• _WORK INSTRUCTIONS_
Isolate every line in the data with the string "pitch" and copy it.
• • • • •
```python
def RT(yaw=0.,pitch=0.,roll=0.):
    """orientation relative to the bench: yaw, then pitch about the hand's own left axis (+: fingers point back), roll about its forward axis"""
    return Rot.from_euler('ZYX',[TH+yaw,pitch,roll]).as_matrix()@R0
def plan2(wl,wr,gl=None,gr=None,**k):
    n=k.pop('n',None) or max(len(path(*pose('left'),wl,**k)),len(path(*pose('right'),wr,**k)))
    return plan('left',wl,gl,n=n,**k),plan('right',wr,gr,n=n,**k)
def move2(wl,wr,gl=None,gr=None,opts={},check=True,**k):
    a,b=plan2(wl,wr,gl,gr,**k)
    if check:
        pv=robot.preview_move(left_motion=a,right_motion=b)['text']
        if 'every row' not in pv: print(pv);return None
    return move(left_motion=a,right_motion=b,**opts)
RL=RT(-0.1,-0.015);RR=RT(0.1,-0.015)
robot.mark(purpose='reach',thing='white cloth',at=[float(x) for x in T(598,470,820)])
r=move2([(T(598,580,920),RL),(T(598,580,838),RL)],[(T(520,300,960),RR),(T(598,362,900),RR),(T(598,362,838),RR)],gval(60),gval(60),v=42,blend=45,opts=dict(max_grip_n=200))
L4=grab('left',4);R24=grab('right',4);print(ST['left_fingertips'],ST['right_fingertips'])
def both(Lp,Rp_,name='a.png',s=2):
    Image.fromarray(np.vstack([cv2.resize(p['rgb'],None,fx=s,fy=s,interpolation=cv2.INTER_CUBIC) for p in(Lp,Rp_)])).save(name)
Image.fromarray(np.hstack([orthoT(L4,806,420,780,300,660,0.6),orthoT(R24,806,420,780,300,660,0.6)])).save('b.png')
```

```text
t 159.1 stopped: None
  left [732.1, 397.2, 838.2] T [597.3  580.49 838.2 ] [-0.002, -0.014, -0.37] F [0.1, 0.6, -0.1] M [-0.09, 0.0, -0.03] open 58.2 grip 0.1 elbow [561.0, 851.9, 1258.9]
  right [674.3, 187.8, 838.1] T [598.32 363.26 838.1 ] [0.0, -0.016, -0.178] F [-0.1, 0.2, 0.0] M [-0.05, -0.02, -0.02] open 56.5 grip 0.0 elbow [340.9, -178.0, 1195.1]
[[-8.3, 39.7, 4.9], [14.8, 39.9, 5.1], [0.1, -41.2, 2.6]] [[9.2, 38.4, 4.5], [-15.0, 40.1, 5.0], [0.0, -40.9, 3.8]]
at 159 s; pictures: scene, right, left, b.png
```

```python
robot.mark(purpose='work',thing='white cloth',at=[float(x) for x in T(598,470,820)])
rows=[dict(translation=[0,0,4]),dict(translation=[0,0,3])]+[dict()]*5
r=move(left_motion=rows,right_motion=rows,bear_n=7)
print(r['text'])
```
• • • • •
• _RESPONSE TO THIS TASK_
def RT(yaw=0.,pitch=0.,roll=0.):
    """orientation relative to the bench: yaw, then pitch about the hand's own left axis (+: fingers point back), roll about its forward axis"""
    return Rot.from_euler('ZYX',[TH+yaw,pitch,roll]).as_matrix()@R0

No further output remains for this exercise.